WARSAW, Jan 31 (Reuters) - The Warsaw Stock Exchange , which has struggled with falling turnover, wants approval for pension funds to lend shares to other market participants as this could boost turnover growth, the exchange’s CEO told Reuters.
In 2018, equities turnover by value on the WSE dropped by almost 19 percent to 212 billion zlotys ($54.79 billion). The market’s main index lost more than 7 percent, partly because frequent management changes at state-controlled listed companies deterred investors.
CEO Marek Dietl said it would be useful if institutions like pension funds, state the Demographic Reserve Fund and others started lending shares.
“We estimate very conservatively that, as a result, turnover would grow by 3-5 percent,” Dietl told Reuters in an interview. “In some countries, which made it possible to borrow shares, there was even a 10 percent turnover increase,” he said.
Borrowing shares is possible on the Warsaw exchange for investors interested in short selling transactions, but pension funds are outside the scheme.

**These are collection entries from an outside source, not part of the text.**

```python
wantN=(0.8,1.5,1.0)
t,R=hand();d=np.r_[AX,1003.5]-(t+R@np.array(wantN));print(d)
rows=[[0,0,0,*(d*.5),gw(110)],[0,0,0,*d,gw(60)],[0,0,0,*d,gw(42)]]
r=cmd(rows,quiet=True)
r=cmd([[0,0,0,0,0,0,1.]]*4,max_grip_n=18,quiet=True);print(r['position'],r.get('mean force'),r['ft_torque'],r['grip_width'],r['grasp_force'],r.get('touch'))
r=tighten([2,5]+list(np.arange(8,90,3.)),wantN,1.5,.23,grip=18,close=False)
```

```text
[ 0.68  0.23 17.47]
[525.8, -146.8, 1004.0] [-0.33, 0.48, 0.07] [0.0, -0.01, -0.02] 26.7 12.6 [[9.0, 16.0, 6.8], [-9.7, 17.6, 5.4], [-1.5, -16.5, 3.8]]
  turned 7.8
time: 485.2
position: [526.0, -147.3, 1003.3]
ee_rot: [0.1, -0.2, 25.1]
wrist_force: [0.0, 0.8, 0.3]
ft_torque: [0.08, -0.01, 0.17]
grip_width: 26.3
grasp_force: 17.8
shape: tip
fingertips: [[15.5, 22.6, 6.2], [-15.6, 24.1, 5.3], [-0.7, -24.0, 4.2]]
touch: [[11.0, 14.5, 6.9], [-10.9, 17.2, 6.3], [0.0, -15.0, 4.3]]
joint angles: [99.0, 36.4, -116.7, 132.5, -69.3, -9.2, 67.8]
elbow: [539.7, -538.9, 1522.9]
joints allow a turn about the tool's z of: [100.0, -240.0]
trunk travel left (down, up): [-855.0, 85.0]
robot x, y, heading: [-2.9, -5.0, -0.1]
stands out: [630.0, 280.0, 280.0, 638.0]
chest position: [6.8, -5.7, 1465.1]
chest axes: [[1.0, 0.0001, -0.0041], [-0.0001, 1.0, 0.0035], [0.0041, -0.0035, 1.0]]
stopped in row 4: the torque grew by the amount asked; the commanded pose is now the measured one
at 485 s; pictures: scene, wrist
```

Dietl said he believed it would be technically possible to start the scheme this year, although some regulatory changes would be needed to allow pension funds to lend shares to other market participants.
A government spokeswoman as well as the Finance Ministry press office were not immediately available to comment.
Dietl wants the share borrowing scheme to include Poland’s new Employees Pension Scheme, known as PPK, which will be introduced in July 2019. This is set to bring 12-15 billion zloty a year to the capital market, potentially increasing turnover on the exchange.
Once the Employees Pension Scheme is up and running this will mean some of its cash will be invested in shares on the Warsaw exchange.
Dietl said this could mean more companies will be interested in going public, as additional capital coming into the market could boost demand for shares as well as valuations.
Last year, only seven companies debuted on the Warsaw bourse selling shares worth around 300 million zlotys, the lowest total in many years.